Guess everybody did good.
All right, here are the questions from the people in their underwear.
Anthony, which Democratic presidential candidate should Trump fear the most?
So I'm probably a little different from Governor McCall if I would be going younger with somebody like Senator Harris or Mayor Pete Buttigieg.
And I think that that contrast, okay, and the thing I tried to say last time we were on the show, go out there and speak to the people that Trump won last time.
Don't call them deplorable or white nationalists.
Go out there and understand
what's wrong with their economic situation.
And boy, let me tell you something, that would be very powerful.
If the Democrats, in my opinion, always do better when they go with somebody below the age of 50.
Barack Obama, John Kennedy, Bill Clinton back in the 90s.
That would be me.
Go for somebody younger.
Catherine, what's your reaction to Betto saying what the fuck to the press in regards to their coverage of Trump's racism?
I think that was a perfectly valid response, frankly.
I mean, like I said,
I think that was in response to the question, do you think Trump is a white supremacist or a white nationalist or something like that?
And Betto said, like, yes, obviously.
And it's not just because of stuff he said this week, and it's not just because he refused to rent to black tenants in the 70s.
There was also him saying that the Central Park V should be executed and still refusing to back down from that birtherism, you know, Muslim ban, all that other stuff.
Okay.
Long history of that.
Richard Engel, why is Trump harsh on China, except when it comes to the pro-democracy protests in Hong Kong?

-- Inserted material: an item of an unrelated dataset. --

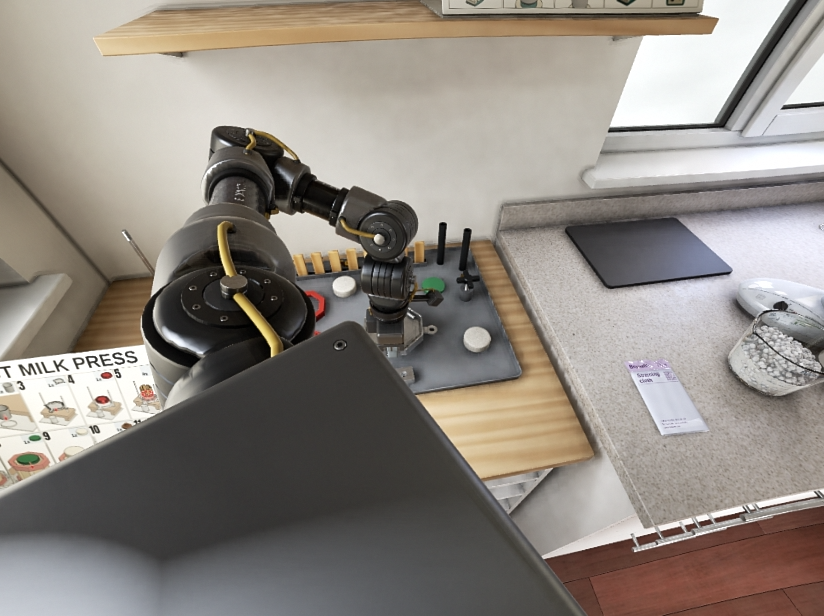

Have you been there lately?
That's pretty nasty, I think.
It's very troubling.
I think it doesn't bother him.
He's made it quite clear that human rights groups
and protesters when they come out on the streets, that's not a priority for him.
And I think he respects people who have power and use power.

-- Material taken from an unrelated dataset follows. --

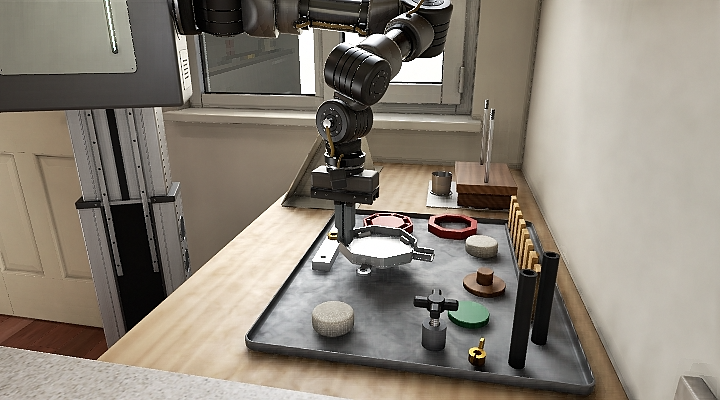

And the reason I'm worried about what's going on in Hong Kong, there is a very high cost to failure.
So these people have come out on the streets.

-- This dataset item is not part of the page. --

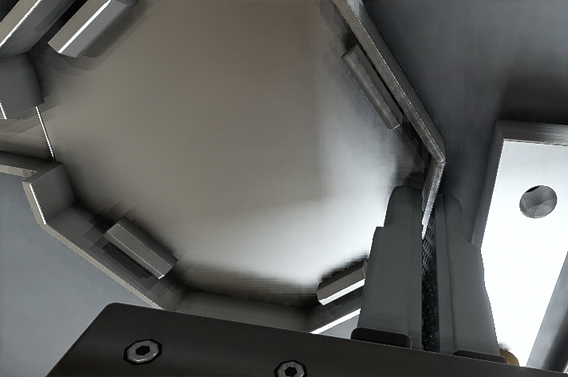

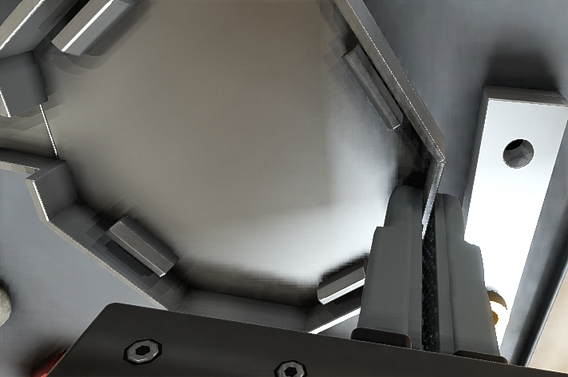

If they don't succeed, and don't succeed in establishing the rights and the laws that they're pushing for, they could pay a very, very high price.
Like a Tiananmen Square.
Like a Tiananmen Square.
Well, Trump praised the Chinese response to Tiananmen Square, as you may recall.
He's not hard to get on your side if you just say he's quite handsome.
Governor Terry, as someone who turned to Red State Blue, do you think Democrats have a real shot at Texas in 2020?
Yes, I do.
I think.
That would be the whole ballgame, right?
Well, if you look at the polls today, I mean, listen, the big issue is who has the best chance of defeating Trump.
Right now, it's Biden right now in the polling date.
It can change.
We got six months to go before the primary start.
But today, Biden polled in Ohio.
He beats Trump by eight points in Ohio.
He wins Georgia.
He wins North Carolina.
And he wins Texas today against Donald Trump.
So we've got a great opportunity.
That's a long time from an election.
It's got a long time.
But, you know, Trump's going to continue to do the insanity that he does every single day.
He can't get over 42 percent.
He's alienated most of America.
He's got his base.
And I'm just shocked he's coming coming out and doing all these things against Elijah Cummings, the squad.
I guess he figures there are all these neo-Nazis and white supremacists under rocks that weren't motivated in 2016, and they're going to come out in 2020.
He has alienated non-college-educated white women.
They walk from him.
We have a huge opportunity now in the West.
I think you just did what Hillary did last time when she said deplorable.
It sounded, to some people, like you called all his people.
Everyone who voted for him Nazis under rocks.
I'm just saying.
That's a big block of ours.
But that is not what it sounded like you were saying.
The neo-Nazis are bad.
I know, but every person who voted for Trump is not a neo-Nazi under a rock, right?
No, but
why is he doing this?
He's trying to spur a new base for him?
No, no.
I mean, who's he talking to when he attacks Elijah Cummings?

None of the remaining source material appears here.